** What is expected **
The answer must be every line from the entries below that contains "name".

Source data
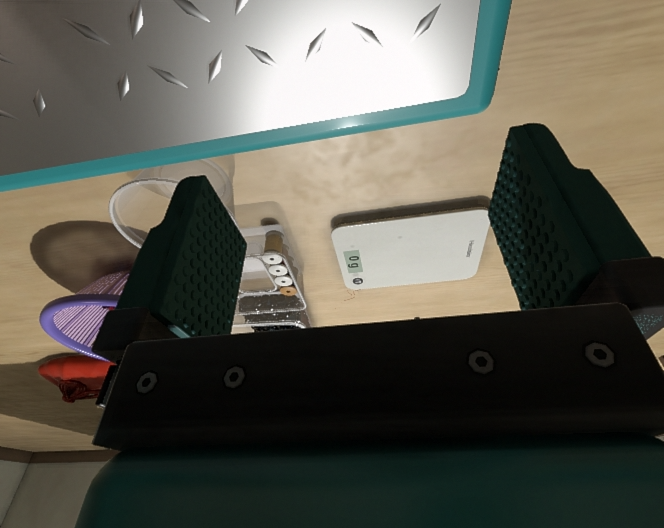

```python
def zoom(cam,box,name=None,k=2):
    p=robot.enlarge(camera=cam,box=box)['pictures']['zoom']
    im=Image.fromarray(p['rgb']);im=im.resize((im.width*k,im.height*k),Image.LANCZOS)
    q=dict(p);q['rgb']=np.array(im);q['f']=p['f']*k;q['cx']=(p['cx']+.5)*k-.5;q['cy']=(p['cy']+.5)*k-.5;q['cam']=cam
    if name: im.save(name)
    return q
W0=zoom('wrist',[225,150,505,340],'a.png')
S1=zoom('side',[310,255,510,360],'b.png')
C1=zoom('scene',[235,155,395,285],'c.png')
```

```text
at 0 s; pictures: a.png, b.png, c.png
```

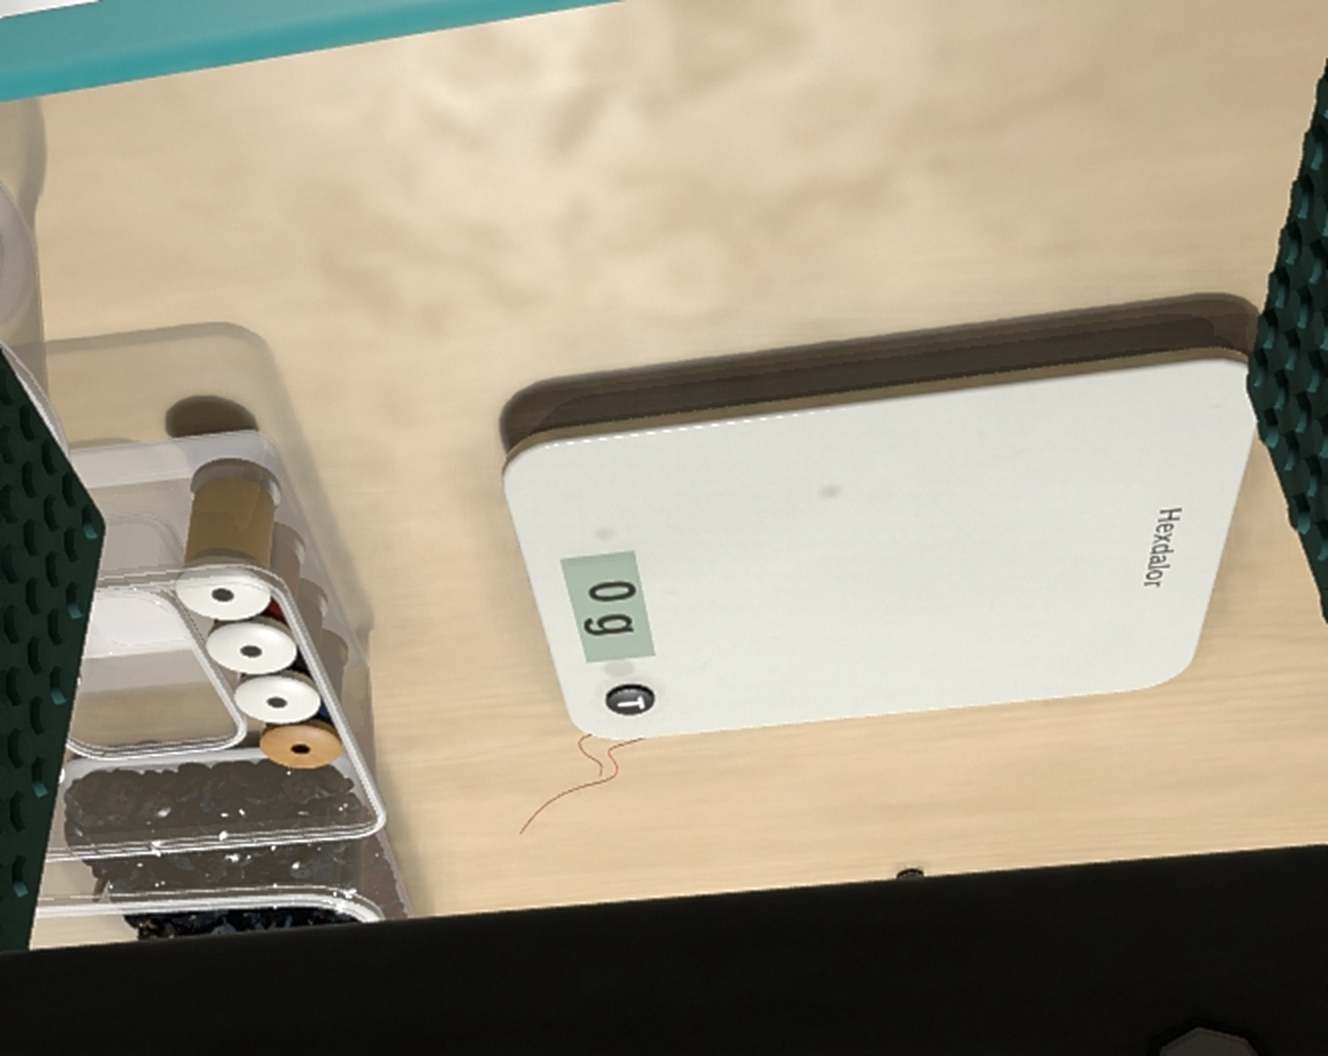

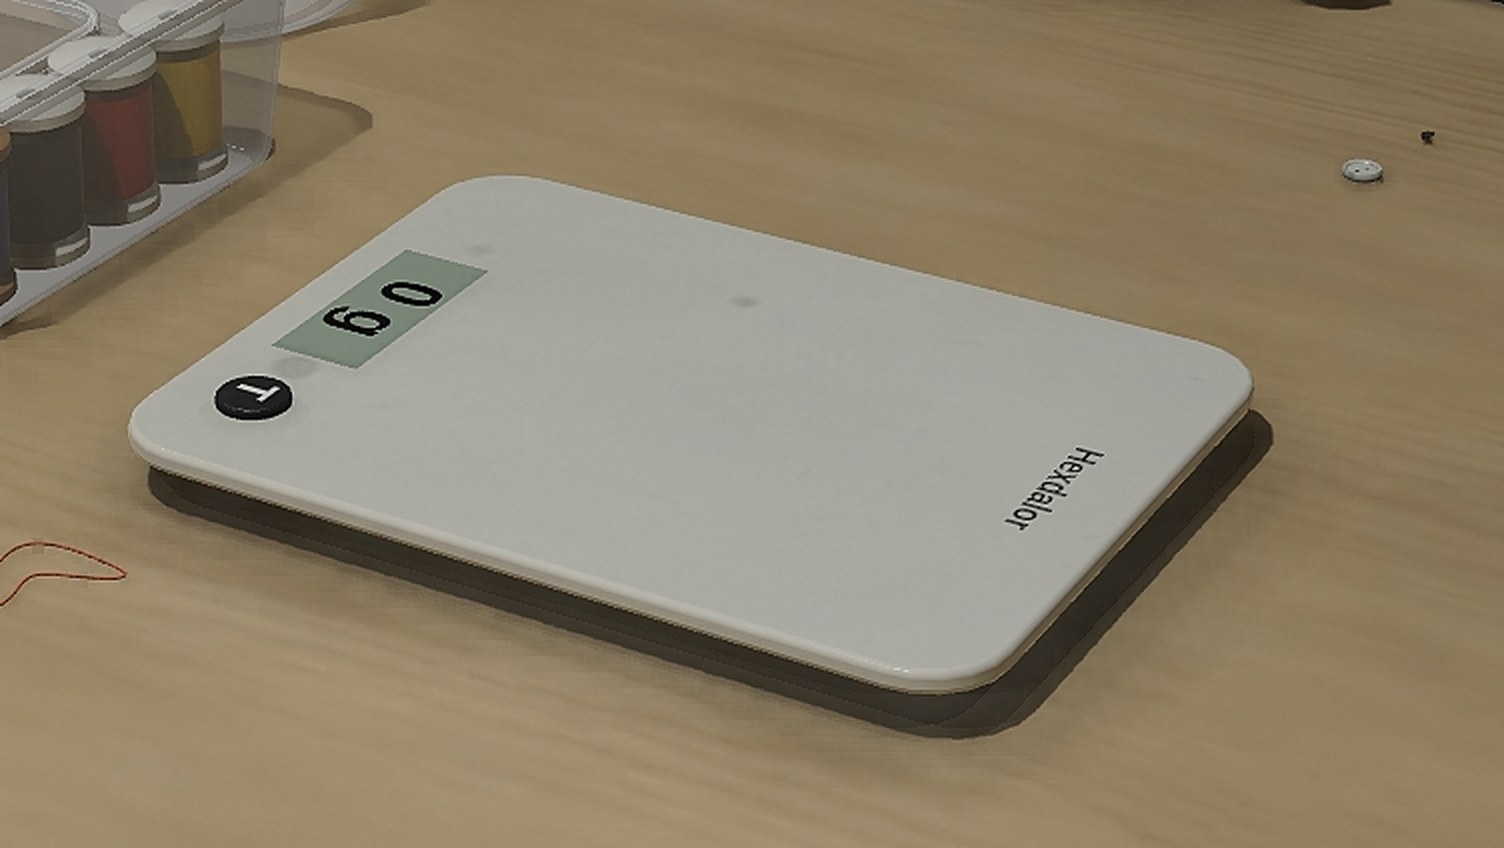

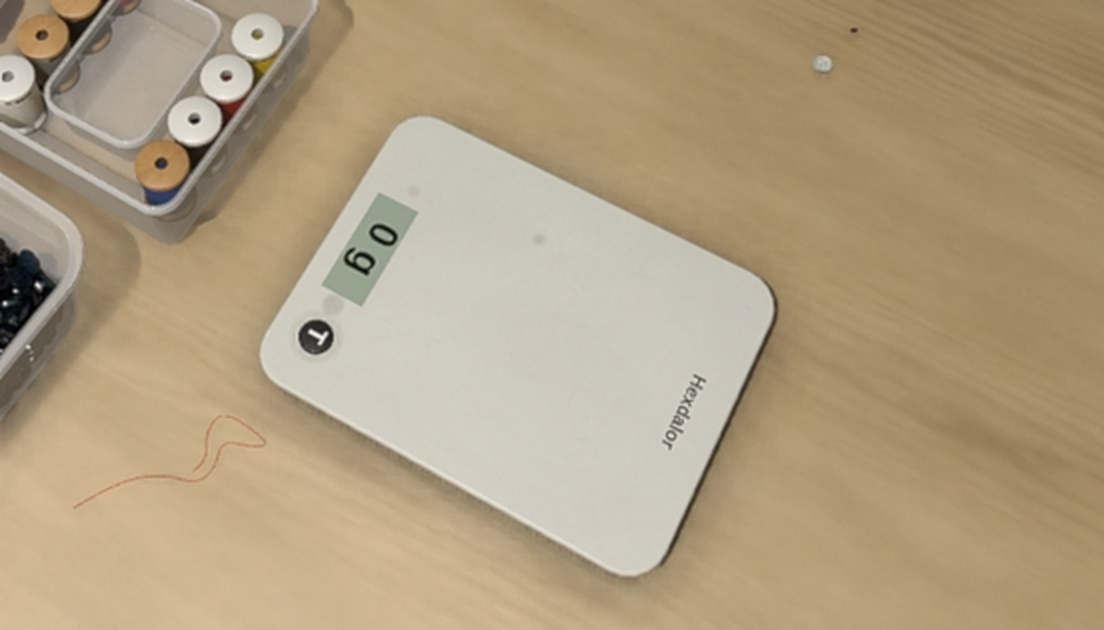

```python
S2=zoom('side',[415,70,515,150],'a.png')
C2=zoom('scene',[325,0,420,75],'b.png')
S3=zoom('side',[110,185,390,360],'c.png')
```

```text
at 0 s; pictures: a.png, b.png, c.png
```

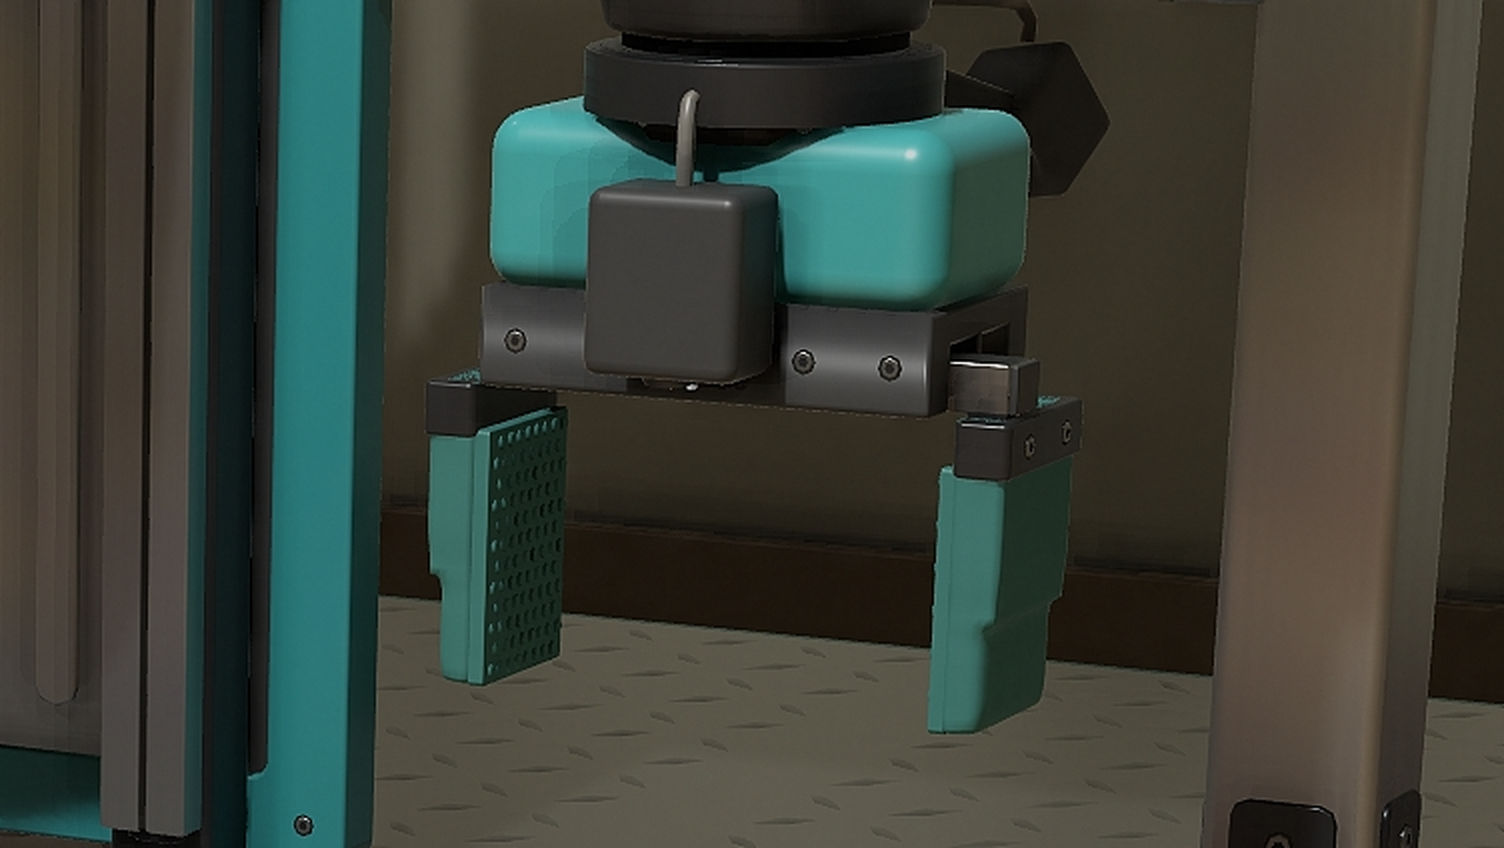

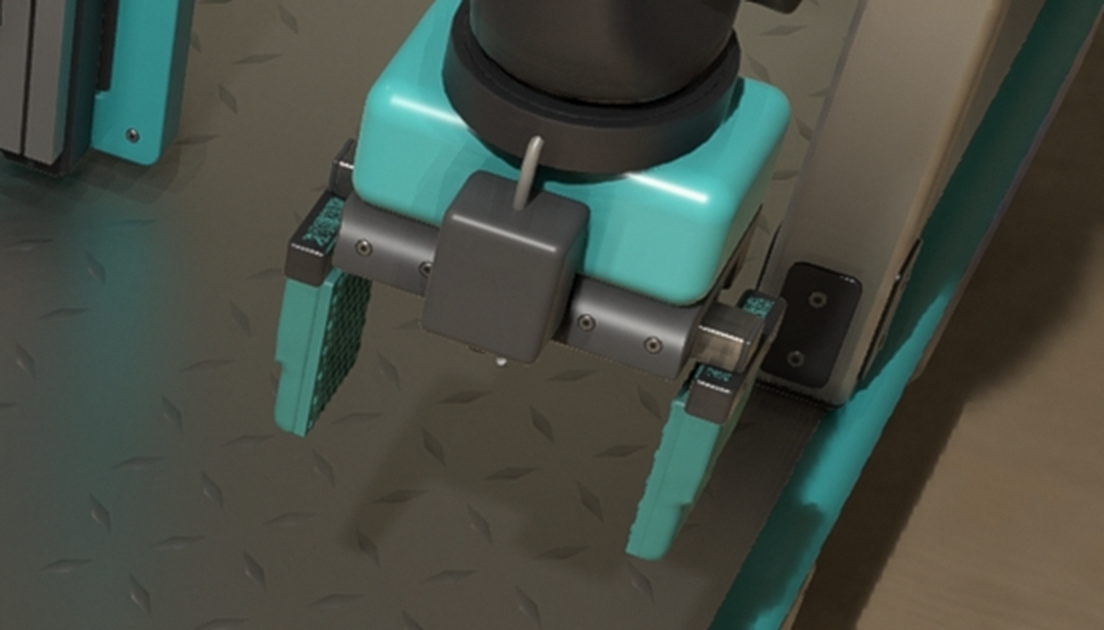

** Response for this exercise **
def zoom(cam,box,name=None,k=2):
    if name: im.save(name)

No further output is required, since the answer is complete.